I recently began practicing yoga.
I shit you not.
I've had several non-yoga types (aka my people) rave to me lately about yoga. About how I should try it. About how it stretches stuff you didn't know needed stretching. Fortuitous timing, I'll admit, since I've had this vague sense for a while now that some of my stuff could use a stretch.
For starters, there's a tightness in my hamstrings that's getting harder to ignore. A lack of snow this year put the brakes on snowboarding, which I deftly replaced with a winter’s worth of ale and atrophy. The ramifications of this decision are now conspiring against me.
But there's also this: I've noticed a tightness in my heartstrings too... a spiritual contraction... other soul-related metaphors. It's nothing catastrophic. Hell, it's not even mildly dramatic. It's just an odd little mood that's been catching me on occasion. I'm sure there's a clinical term for it. Maybe "Late Winter in the Midwest."
Anyway, this is how I came to find myself lying on a rubber mat in a darkened room at 6 a.m. On my left, a tiny woman doing elegant upside-down yoga things with smooth arms and strong legs and healthy heart. And on my right, a younger guy with a thick beard who was easily three times her size. He was sweaty and wobbly and, I don't know, approximate in his moves. Smack in between 'em was me. Sweaty and wobbly and approximate too, with just an extra yoga class or two under my belt.
I don't know either one of them. In fact, I don't know anyone in the entire room. The only words I've spoken in my five or six yoga classes so far are my name when I sign in, and "thank you" when I'm done. Instead of making small talk, I prefer focusing 100% of my energy toward my yoga mantra: "Don't tip over... don't tip over... don't tip over..."

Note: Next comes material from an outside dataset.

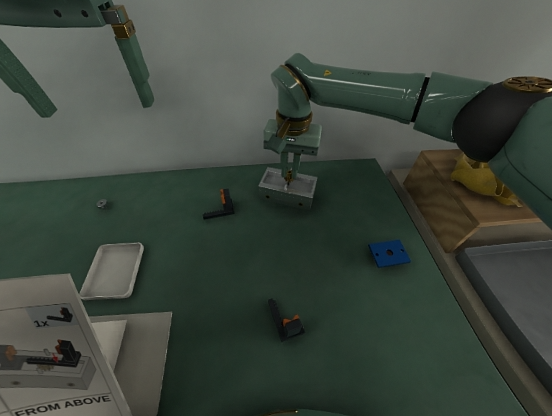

The silence suits me. As does the solitude. I've always gravitated toward solo pursuits: silent sports, corner stools, writing (the introvert's ultimate escape). Clearly I'm not what they call "a team player." To me there's just always been something wonderful about private victories. And something forgiving about private failures, if I'm being honest.

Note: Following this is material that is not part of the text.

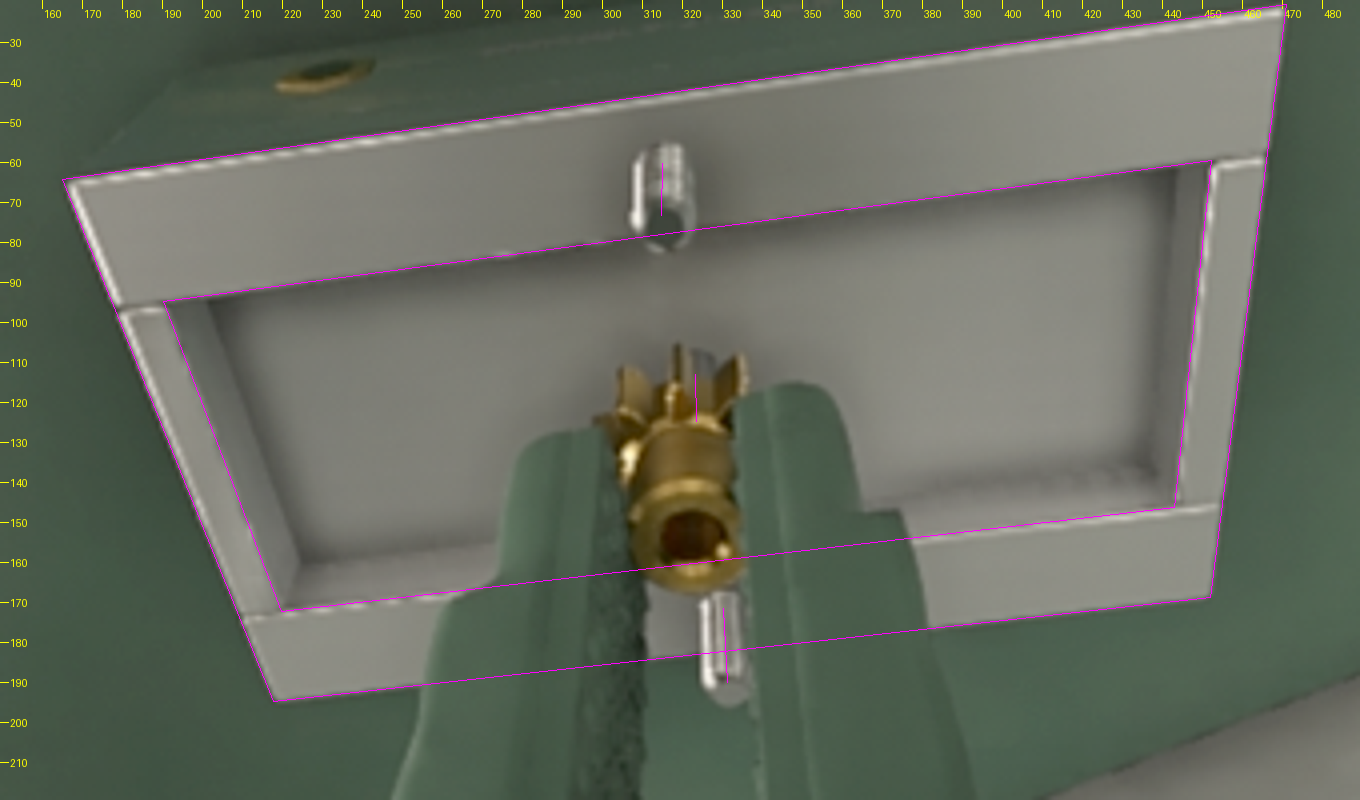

So it could be very weird for me to be in a room full of people, sticking my ass in the air. Especially since almost everyone one in the room is better at sticking their ass in the air than I am.
But it's not weird. It's not weird at all. In fact, I'm thankful that they're with me. And I'm thankful that I'm with them.
Yes, I'm as rickety as can be. And I'm probably the only one who thinks it's fun to imagine he's longboarding during the Warrior 2 pose. But I feel like I belong there. Quietly attempting something gangly and new. Stretching things I didn't know needed to be stretched. Surrounded by others who, at some point in their lives, decided to do the same.